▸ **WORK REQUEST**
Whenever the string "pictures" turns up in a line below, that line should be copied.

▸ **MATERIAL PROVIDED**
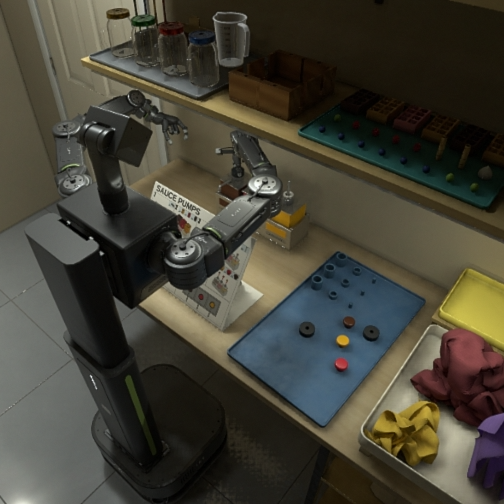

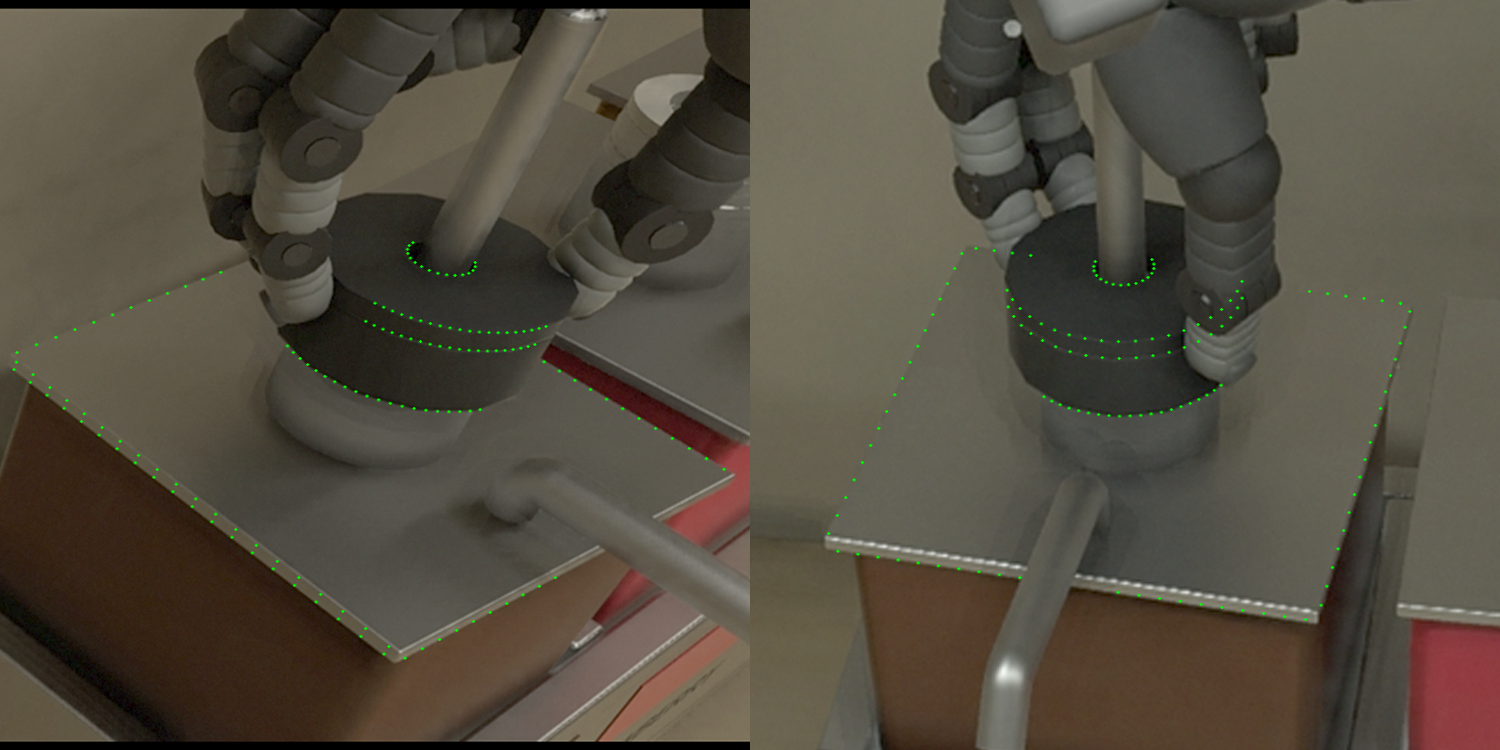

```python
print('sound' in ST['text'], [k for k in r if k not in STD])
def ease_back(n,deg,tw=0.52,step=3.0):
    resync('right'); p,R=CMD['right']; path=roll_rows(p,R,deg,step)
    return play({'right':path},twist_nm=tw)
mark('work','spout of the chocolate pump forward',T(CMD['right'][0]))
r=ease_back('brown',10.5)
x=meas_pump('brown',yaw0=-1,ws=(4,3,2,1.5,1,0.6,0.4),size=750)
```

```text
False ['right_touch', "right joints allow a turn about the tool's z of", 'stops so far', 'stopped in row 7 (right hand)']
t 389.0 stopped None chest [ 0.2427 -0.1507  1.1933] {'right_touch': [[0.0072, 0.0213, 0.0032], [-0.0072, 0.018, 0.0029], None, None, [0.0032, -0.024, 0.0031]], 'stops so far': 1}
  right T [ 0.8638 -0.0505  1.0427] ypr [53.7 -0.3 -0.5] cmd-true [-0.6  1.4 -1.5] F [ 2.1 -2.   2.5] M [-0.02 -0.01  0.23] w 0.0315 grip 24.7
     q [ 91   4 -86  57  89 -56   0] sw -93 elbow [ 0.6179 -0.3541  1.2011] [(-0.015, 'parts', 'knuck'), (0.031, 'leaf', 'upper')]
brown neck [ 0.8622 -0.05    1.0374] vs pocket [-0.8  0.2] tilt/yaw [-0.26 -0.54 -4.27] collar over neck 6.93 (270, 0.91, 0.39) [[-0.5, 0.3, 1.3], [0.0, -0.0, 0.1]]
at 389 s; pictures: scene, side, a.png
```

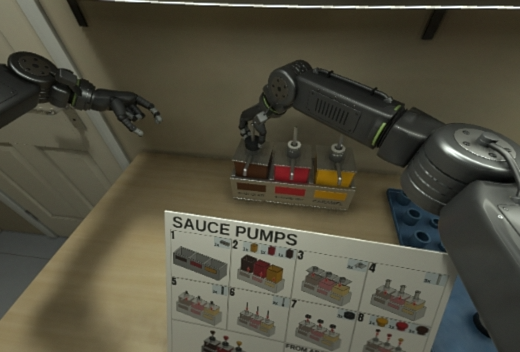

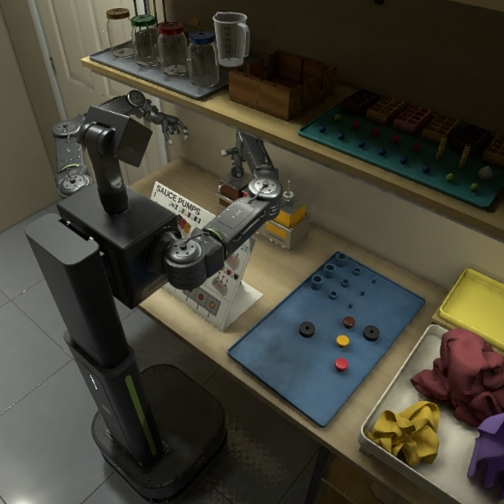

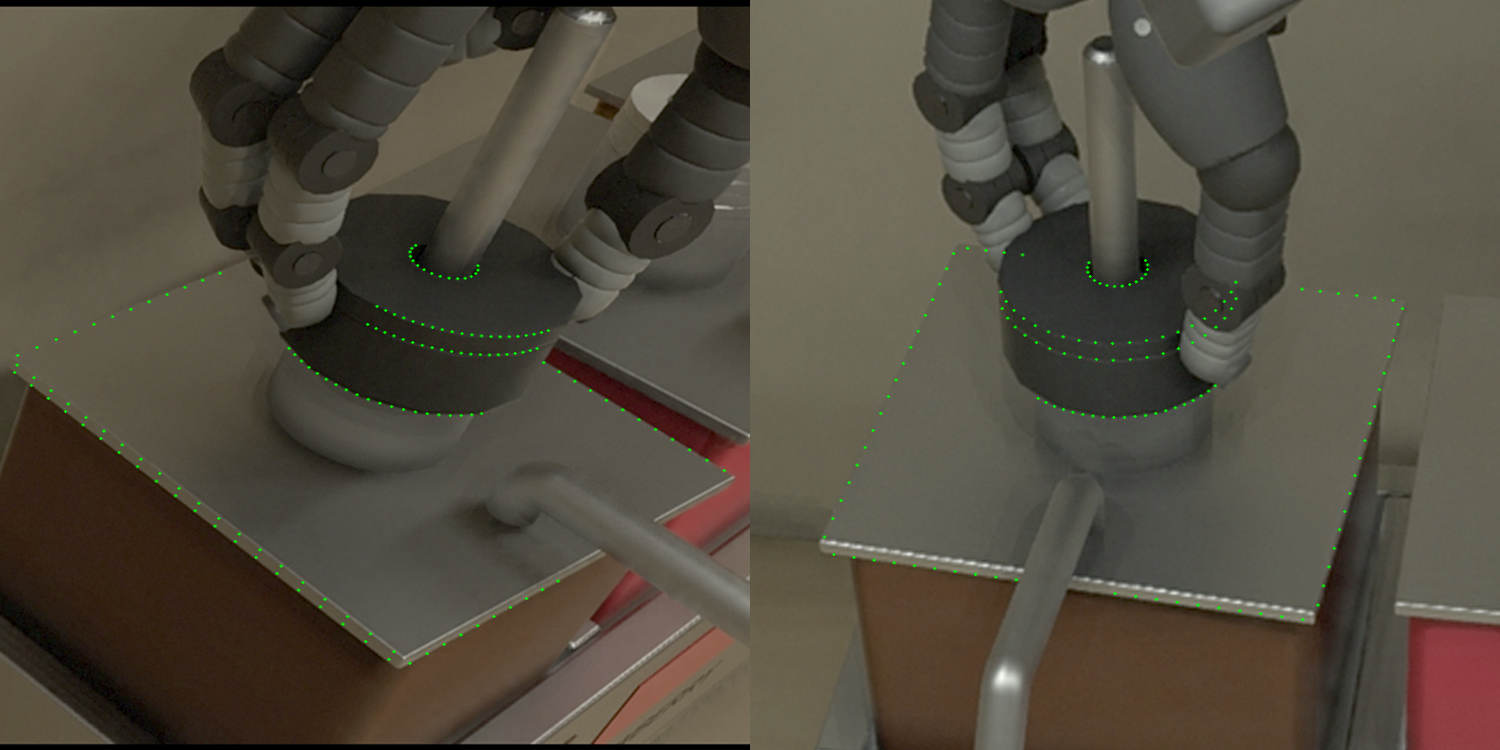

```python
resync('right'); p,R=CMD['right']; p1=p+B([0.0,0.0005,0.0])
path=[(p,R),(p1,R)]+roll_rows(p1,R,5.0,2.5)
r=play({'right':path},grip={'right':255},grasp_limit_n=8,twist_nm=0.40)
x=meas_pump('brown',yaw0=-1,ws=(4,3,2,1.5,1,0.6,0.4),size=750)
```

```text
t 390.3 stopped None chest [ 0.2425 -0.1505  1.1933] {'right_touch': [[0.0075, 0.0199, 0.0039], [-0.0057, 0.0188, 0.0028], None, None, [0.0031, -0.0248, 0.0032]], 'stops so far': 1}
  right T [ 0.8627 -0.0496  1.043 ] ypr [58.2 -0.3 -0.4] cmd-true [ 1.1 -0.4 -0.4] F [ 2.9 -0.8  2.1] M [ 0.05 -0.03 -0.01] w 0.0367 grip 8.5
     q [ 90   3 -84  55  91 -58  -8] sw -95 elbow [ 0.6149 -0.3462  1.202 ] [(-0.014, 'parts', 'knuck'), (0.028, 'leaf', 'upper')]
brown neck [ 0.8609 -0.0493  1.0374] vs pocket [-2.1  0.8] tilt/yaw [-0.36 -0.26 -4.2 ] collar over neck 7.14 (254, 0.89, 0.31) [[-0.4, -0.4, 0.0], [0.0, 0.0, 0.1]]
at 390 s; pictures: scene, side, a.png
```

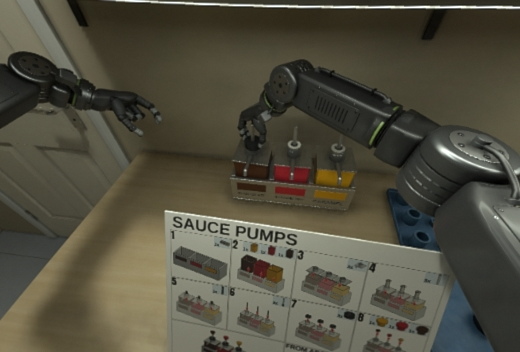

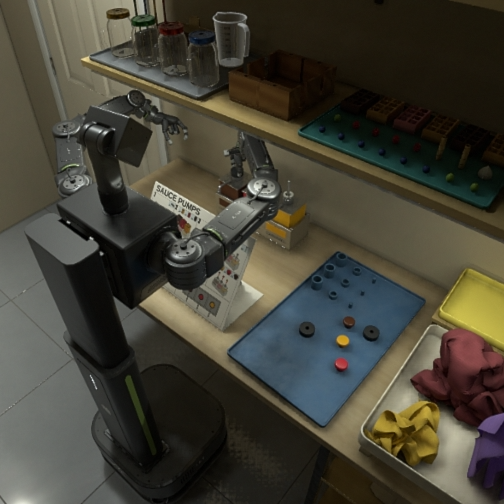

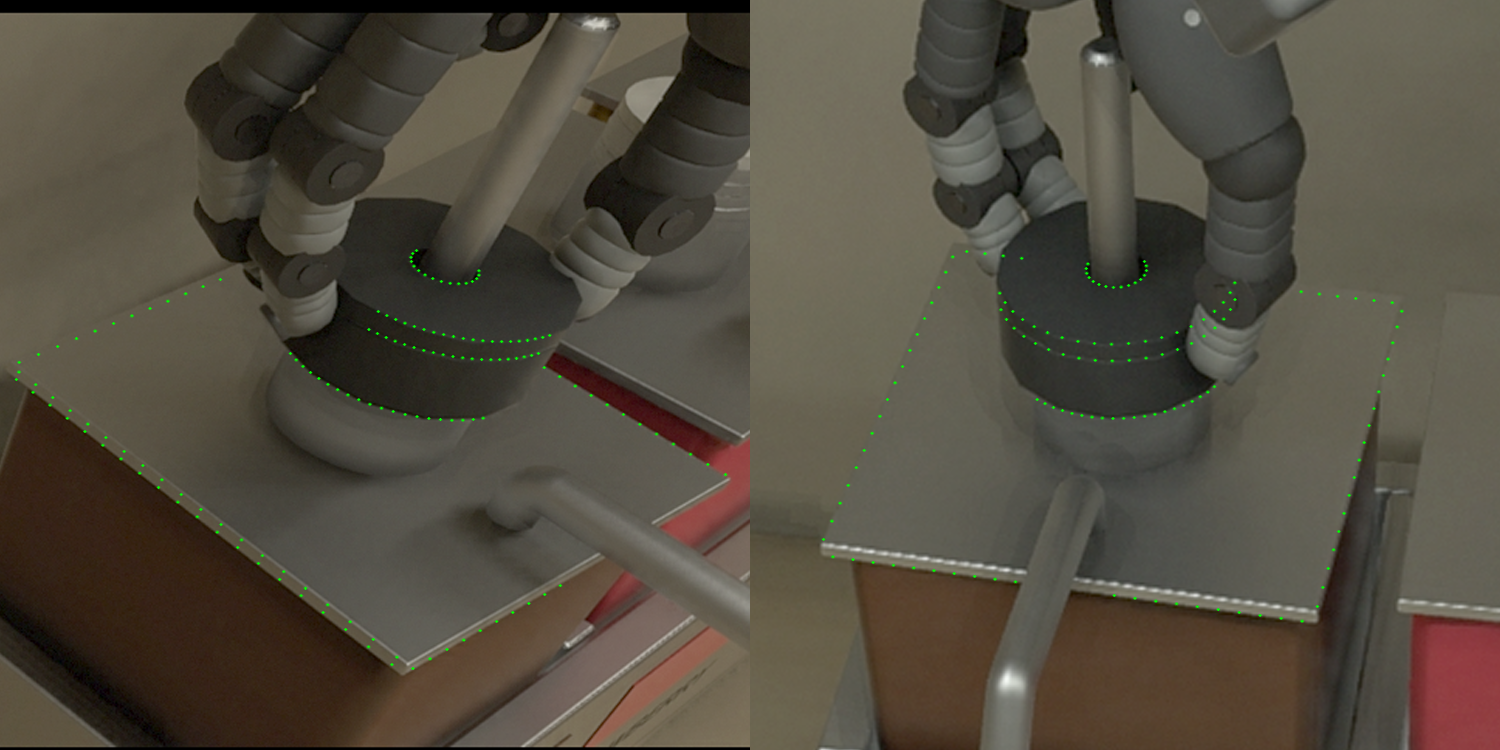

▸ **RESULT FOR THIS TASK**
at 389 s; pictures: scene, side, a.png
at 390 s; pictures: scene, side, a.png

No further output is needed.